Milan, Italy — Italy discovered its first COVID-19 infections one year ago. The outbreak led to the first nationwide lockdown outside of China, and it has claimed more than 95,000 lives across the country. But as CBS News correspondent Chris Livesay reports, it's a very different story there now.
Life has slowly been returning to normal, and Italians packed the streets over the weekend – even in the country's north, which was once the epicenter of itsepidemic.
Beatrice has just turned one year old, and what a year it's been. Two weeks after she was born, her mother noticed a fever.
"It used to be that when my kids coughed, we didn't immediately freak out," mom Marta Zaninoni told CBS News. "But now in our family, a cough is no longer just a cough. It's really stressful."
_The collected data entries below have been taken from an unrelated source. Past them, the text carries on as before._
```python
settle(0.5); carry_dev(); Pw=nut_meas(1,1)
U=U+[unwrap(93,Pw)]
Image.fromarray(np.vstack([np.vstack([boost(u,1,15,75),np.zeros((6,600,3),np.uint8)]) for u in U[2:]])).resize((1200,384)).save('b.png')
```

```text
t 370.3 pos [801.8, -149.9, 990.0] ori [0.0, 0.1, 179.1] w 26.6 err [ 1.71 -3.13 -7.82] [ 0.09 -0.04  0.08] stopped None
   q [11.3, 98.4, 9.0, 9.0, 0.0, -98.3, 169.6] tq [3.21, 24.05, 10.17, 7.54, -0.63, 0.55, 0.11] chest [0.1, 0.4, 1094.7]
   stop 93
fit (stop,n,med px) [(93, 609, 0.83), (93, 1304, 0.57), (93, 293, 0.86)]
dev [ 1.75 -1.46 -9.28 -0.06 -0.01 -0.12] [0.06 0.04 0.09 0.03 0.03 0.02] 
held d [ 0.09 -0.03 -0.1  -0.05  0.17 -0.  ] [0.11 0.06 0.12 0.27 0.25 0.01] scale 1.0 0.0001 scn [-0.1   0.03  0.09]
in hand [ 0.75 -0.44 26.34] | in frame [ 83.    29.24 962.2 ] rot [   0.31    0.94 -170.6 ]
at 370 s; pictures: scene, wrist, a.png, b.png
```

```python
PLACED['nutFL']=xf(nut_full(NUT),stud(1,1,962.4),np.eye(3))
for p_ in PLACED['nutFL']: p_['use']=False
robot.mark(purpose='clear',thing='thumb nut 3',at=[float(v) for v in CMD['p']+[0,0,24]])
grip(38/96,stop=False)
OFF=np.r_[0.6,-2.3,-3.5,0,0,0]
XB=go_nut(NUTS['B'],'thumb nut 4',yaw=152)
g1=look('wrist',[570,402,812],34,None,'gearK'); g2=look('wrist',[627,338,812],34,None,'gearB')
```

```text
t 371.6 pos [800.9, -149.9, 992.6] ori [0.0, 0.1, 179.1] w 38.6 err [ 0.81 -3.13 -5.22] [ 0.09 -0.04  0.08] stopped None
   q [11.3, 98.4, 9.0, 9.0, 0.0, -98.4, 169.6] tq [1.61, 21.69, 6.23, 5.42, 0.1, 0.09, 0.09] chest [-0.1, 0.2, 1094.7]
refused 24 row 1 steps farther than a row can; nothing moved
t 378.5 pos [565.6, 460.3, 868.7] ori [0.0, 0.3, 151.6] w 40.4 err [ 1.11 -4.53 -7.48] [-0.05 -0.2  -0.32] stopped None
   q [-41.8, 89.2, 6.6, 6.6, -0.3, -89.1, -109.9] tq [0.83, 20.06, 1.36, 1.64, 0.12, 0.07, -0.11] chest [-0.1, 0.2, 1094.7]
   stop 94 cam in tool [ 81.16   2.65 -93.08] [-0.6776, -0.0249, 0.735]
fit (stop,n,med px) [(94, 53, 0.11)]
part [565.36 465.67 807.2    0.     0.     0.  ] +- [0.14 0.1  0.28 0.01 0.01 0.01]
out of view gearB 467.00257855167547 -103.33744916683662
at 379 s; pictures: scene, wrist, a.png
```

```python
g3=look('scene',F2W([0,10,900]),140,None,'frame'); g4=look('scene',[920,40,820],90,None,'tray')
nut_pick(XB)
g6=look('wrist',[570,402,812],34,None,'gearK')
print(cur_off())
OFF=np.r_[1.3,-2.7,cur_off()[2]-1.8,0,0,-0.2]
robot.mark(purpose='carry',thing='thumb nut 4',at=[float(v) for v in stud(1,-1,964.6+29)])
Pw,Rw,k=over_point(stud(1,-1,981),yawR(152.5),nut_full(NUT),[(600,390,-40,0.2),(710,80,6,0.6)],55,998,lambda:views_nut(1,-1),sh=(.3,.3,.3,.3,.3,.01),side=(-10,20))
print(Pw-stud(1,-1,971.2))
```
Beatrice had COVID-19 — the first known case in Europe in a newborn.
"They immediately put her in an incubator," said Zaninoni. "I couldn't even say goodbye."
As her tiny body fought the disease in isolation, Beatrice became a symbol of hope for her family's hard-hit home region of Bergamo.
Many followed her progress in the hospital, and the entire country would soon join Beatrice in isolation. Infections skyrocketed, plunging towns, cities, and then all of Italy into what was — for a free society — unthinkable: lockdown.
The death toll soared, and as the disease forced military servicemembers to turn into morticians and barns into makeshift morgues, it robbed not only people's lives, but their dignity.
Italy's iconic city streets were devoid of people. Pope Francis even delivered an unprecedent lonely Easter service, virtually. In small towns like Nembro, which once had the highest death rate in the country, Catholic Mass was held before empty pews throughout most of 2020.
But today, from Milan to Rome, life has been returning. On Sunday, Nembro's church was full.
"Last year we had 188 funerals," the priest in Nembro, Don Matteo Cella, told Livesay. "This year, people are planning weddings."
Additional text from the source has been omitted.